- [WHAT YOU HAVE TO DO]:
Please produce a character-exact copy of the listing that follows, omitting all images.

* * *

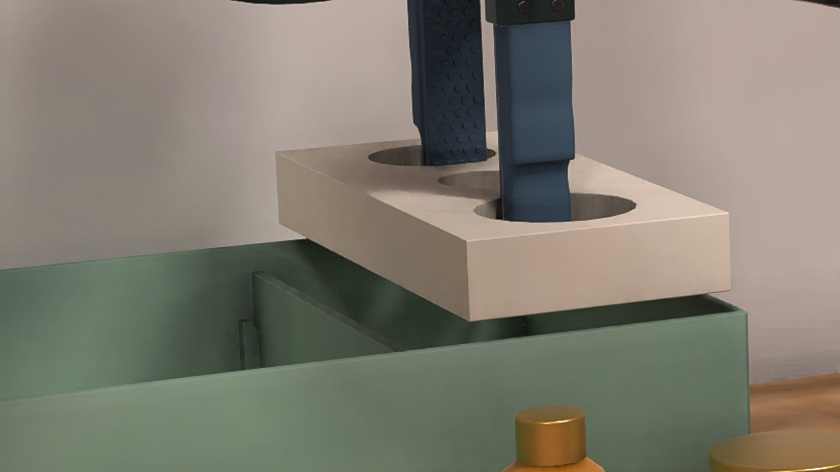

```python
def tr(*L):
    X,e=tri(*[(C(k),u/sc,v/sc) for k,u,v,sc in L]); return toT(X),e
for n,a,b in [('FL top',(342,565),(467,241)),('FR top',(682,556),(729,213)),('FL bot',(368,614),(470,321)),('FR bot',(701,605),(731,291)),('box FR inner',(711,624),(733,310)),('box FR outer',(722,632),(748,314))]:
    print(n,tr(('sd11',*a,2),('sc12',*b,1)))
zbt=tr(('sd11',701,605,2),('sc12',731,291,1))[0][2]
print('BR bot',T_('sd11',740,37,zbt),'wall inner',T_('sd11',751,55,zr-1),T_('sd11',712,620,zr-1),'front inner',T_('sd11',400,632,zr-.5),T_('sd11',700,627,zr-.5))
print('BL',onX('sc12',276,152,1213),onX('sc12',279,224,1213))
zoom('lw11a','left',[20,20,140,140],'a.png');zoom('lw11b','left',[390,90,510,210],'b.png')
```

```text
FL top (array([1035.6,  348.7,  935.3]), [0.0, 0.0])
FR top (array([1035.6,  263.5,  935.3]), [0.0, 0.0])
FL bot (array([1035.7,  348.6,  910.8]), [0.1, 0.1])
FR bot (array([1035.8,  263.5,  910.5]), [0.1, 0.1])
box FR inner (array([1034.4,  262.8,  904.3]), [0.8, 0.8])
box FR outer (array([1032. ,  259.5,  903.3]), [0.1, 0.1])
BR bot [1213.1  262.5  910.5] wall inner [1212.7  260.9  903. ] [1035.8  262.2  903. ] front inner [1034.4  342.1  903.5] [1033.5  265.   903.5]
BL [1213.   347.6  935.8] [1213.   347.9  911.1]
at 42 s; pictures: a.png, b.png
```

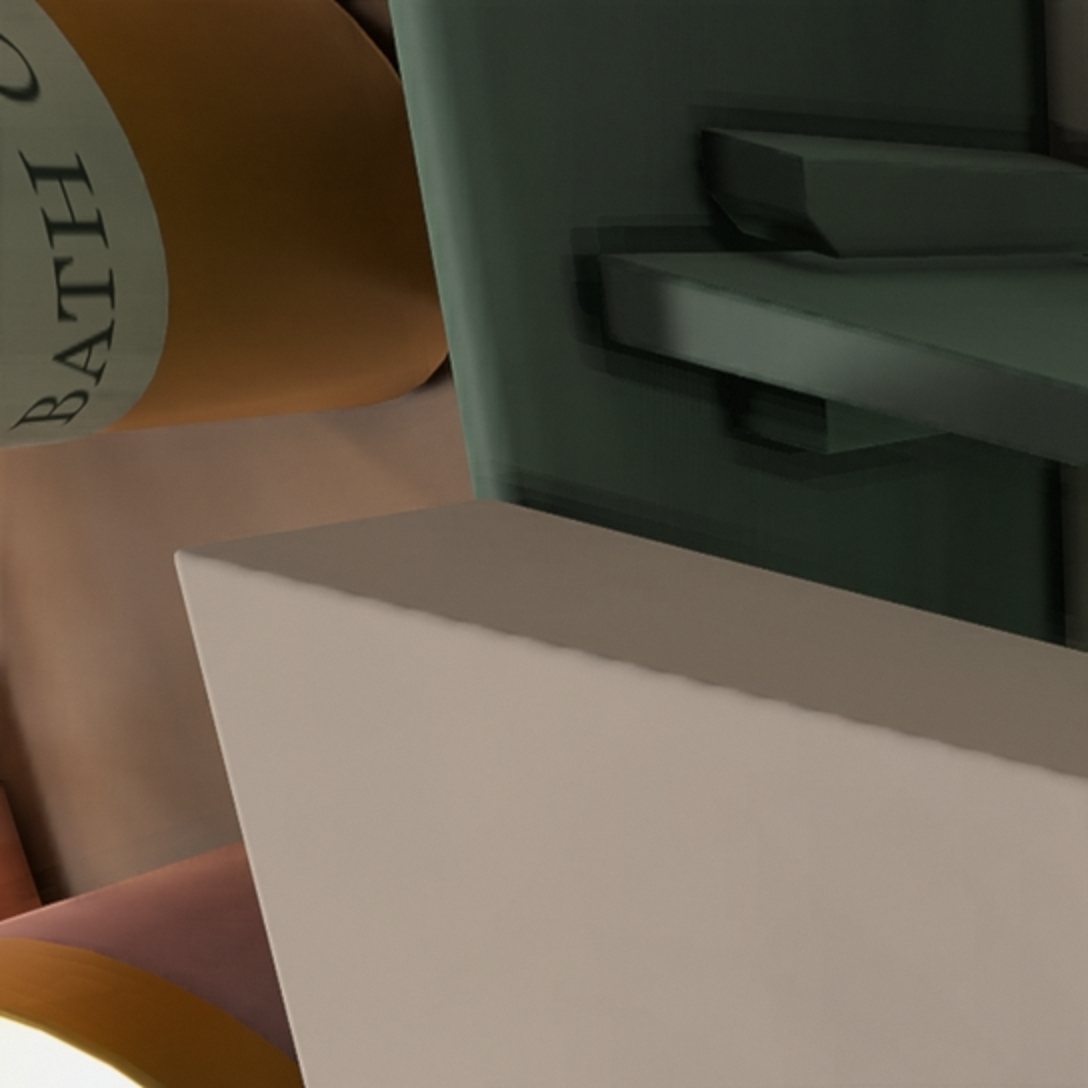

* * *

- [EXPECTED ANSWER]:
```python
def tr(*L):
    X,e=tri(*[(C(k),u/sc,v/sc) for k,u,v,sc in L]); return toT(X),e
for n,a,b in [('FL top',(342,565),(467,241)),('FR top',(682,556),(729,213)),('FL bot',(368,614),(470,321)),('FR bot',(701,605),(731,291)),('box FR inner',(711,624),(733,310)),('box FR outer',(722,632),(748,314))]:
    print(n,tr(('sd11',*a,2),('sc12',*b,1)))
zbt=tr(('sd11',701,605,2),('sc12',731,291,1))[0][2]
print('BR bot',T_('sd11',740,37,zbt),'wall inner',T_('sd11',751,55,zr-1),T_('sd11',712,620,zr-1),'front inner',T_('sd11',400,632,zr-.5),T_('sd11',700,627,zr-.5))
print('BL',onX('sc12',276,152,1213),onX('sc12',279,224,1213))
zoom('lw11a','left',[20,20,140,140],'a.png');zoom('lw11b','left',[390,90,510,210],'b.png')
```

```text
FL top (array([1035.6,  348.7,  935.3]), [0.0, 0.0])
FR top (array([1035.6,  263.5,  935.3]), [0.0, 0.0])
FL bot (array([1035.7,  348.6,  910.8]), [0.1, 0.1])
FR bot (array([1035.8,  263.5,  910.5]), [0.1, 0.1])
box FR inner (array([1034.4,  262.8,  904.3]), [0.8, 0.8])
box FR outer (array([1032. ,  259.5,  903.3]), [0.1, 0.1])
BR bot [1213.1  262.5  910.5] wall inner [1212.7  260.9  903. ] [1035.8  262.2  903. ] front inner [1034.4  342.1  903.5] [1033.5  265.   903.5]
BL [1213.   347.6  935.8] [1213.   347.9  911.1]
at 42 s; pictures: a.png, b.png
```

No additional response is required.